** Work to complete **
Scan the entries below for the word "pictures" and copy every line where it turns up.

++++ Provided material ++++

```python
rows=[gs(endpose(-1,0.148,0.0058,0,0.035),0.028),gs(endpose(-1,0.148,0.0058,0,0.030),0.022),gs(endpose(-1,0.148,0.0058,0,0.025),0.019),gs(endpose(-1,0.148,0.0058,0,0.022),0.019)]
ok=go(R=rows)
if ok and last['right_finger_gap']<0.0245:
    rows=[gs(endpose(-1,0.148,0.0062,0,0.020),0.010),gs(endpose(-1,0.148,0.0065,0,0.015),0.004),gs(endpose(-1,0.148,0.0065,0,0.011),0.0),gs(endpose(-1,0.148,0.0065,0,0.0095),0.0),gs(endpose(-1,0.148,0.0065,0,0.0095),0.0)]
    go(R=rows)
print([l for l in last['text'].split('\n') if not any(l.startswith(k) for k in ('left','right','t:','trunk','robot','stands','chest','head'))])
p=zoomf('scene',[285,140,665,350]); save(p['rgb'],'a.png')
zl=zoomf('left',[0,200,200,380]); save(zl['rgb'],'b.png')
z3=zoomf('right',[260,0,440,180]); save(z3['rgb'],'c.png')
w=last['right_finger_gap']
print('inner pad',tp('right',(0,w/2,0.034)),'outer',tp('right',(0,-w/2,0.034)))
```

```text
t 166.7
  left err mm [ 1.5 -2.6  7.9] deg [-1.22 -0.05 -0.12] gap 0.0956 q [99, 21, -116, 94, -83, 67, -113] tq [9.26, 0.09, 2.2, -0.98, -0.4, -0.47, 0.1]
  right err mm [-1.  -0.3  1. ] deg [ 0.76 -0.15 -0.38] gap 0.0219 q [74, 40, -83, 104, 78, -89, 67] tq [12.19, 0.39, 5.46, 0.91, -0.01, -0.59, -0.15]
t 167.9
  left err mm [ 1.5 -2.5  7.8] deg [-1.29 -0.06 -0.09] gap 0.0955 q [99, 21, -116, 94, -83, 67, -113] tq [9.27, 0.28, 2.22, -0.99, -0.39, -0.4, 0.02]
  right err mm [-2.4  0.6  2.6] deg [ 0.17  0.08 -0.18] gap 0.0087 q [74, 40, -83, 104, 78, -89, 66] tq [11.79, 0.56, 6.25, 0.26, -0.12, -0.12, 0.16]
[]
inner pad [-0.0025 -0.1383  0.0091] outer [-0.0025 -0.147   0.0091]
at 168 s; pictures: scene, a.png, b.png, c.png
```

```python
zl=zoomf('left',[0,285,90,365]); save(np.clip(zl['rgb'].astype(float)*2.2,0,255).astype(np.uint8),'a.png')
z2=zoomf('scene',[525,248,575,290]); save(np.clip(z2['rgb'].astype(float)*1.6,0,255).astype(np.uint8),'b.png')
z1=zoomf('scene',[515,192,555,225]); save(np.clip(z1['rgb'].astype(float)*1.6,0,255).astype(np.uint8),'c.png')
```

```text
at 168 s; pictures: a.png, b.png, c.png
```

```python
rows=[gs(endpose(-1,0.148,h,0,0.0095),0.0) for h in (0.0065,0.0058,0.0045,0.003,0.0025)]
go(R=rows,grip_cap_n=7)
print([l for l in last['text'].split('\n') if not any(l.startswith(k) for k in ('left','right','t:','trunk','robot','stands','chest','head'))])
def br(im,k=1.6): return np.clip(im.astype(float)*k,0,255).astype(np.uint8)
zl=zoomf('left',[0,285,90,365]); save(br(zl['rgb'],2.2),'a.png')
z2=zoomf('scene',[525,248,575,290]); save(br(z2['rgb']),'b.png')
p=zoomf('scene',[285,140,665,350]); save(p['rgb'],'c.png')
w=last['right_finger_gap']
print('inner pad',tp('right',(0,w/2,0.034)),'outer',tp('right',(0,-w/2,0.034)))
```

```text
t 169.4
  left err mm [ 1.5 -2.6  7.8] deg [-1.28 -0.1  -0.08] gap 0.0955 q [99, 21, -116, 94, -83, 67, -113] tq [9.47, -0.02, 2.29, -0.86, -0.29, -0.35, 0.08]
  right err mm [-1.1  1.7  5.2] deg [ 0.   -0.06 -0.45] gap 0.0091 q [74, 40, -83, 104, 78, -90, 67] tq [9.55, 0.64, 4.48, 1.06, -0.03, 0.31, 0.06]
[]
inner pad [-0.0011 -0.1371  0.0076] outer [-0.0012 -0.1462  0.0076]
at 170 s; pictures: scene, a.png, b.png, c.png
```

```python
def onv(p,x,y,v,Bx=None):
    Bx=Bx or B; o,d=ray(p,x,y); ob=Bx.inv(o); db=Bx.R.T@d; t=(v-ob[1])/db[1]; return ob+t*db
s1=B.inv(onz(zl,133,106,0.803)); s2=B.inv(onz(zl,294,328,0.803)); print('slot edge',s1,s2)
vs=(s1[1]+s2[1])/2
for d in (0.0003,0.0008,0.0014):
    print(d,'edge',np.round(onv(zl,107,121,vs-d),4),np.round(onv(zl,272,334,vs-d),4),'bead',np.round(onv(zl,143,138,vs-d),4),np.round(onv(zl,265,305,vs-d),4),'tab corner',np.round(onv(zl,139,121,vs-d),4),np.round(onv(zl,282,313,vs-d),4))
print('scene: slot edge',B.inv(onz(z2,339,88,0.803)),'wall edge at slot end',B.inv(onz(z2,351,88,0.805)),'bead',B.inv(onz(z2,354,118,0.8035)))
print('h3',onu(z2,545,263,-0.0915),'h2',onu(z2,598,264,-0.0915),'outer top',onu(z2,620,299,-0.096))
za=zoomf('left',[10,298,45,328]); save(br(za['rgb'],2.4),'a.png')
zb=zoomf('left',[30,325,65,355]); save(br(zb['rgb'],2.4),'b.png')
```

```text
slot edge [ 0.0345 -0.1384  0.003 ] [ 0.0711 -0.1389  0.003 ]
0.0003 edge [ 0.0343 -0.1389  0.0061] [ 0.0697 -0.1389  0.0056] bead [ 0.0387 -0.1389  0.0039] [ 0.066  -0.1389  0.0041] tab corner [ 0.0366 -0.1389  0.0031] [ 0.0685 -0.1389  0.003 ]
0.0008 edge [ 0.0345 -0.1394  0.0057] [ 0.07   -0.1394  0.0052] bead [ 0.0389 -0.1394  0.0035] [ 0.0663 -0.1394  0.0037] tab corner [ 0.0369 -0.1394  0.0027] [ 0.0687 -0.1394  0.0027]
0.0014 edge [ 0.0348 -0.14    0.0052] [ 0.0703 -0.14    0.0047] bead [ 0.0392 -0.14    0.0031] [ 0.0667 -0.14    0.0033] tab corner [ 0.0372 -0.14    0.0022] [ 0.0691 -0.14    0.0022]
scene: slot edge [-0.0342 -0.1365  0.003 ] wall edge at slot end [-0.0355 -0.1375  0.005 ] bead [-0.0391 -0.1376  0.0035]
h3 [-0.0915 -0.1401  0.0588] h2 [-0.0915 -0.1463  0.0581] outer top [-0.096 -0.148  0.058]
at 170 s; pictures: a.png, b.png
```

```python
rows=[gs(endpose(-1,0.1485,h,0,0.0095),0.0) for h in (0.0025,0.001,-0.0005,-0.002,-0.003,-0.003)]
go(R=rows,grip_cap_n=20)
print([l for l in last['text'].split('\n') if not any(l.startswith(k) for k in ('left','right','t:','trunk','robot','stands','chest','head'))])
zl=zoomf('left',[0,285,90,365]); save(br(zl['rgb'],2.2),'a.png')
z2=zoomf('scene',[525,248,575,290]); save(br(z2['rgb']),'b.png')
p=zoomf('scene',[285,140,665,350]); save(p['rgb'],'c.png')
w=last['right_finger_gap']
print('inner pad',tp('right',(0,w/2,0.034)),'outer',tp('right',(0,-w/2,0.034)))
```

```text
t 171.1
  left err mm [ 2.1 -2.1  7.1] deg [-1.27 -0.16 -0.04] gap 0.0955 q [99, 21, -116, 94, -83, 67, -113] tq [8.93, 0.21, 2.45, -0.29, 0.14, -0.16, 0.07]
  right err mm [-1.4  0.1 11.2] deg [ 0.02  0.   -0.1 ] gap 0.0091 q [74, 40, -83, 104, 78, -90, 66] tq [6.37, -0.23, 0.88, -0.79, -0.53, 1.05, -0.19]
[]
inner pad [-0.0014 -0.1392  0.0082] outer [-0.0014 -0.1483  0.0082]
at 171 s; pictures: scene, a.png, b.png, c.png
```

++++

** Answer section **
at 168 s; pictures: scene, a.png, b.png, c.png
at 168 s; pictures: a.png, b.png, c.png
at 170 s; pictures: scene, a.png, b.png, c.png
at 170 s; pictures: a.png, b.png
at 171 s; pictures: scene, a.png, b.png, c.png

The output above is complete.